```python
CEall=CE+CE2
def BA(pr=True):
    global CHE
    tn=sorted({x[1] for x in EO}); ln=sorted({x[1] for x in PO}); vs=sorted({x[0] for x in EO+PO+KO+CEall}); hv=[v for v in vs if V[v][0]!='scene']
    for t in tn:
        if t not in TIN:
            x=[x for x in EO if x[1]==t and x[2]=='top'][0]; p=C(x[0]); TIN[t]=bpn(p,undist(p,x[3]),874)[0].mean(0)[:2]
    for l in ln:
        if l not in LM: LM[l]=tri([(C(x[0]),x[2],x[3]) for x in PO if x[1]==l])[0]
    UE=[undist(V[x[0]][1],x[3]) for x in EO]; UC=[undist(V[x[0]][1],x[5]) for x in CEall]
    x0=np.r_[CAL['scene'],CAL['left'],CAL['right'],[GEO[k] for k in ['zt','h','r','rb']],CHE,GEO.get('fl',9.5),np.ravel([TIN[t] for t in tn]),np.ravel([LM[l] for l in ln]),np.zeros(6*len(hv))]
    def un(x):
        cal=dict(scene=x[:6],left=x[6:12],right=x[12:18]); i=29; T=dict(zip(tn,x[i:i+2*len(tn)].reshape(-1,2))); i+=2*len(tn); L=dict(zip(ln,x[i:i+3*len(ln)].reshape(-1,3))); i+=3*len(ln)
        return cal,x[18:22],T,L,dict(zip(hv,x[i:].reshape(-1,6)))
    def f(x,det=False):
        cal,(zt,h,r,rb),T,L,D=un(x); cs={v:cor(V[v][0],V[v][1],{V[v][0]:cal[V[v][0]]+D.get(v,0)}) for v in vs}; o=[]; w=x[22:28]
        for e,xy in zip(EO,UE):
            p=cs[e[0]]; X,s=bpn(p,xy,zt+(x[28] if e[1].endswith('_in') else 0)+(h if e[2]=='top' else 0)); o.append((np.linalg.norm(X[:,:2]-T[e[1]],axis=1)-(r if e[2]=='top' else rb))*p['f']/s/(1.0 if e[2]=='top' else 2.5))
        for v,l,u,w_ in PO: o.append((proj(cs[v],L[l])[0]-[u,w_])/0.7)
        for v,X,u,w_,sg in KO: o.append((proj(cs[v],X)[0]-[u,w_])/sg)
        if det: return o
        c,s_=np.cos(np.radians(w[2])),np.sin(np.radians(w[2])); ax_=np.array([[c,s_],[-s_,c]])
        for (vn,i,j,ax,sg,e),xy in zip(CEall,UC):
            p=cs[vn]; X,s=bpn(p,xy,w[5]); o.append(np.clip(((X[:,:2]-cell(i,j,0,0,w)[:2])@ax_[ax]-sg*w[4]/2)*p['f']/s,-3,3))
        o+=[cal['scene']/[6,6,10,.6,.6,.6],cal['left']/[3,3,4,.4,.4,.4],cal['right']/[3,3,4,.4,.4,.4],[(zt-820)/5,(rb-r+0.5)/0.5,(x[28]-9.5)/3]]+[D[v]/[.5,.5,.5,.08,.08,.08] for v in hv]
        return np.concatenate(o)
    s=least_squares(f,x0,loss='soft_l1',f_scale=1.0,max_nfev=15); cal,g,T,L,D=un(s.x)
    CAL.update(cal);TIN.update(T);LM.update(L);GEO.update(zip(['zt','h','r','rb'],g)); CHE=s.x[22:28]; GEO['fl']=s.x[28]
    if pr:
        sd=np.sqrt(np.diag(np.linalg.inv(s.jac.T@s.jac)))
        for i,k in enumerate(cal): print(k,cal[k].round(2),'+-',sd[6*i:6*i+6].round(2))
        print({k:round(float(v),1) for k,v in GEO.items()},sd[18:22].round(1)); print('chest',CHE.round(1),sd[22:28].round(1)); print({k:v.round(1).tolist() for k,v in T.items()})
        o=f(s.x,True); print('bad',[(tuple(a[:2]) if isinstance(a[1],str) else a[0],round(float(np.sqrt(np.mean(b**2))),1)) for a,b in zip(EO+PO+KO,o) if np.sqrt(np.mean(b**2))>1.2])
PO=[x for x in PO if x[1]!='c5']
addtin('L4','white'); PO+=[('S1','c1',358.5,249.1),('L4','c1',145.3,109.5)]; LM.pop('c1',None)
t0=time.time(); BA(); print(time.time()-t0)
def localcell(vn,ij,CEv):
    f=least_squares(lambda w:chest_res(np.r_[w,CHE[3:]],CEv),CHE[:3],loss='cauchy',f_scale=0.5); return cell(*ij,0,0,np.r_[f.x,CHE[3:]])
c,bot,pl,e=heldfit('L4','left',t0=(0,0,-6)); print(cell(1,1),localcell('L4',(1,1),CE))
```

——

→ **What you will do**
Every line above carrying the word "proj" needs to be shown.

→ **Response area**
        for v,l,u,w_ in PO: o.append((proj(cs[v],L[l])[0]-[u,w_])/0.7)
        for v,X,u,w_,sg in KO: o.append((proj(cs[v],X)[0]-[u,w_])/sg)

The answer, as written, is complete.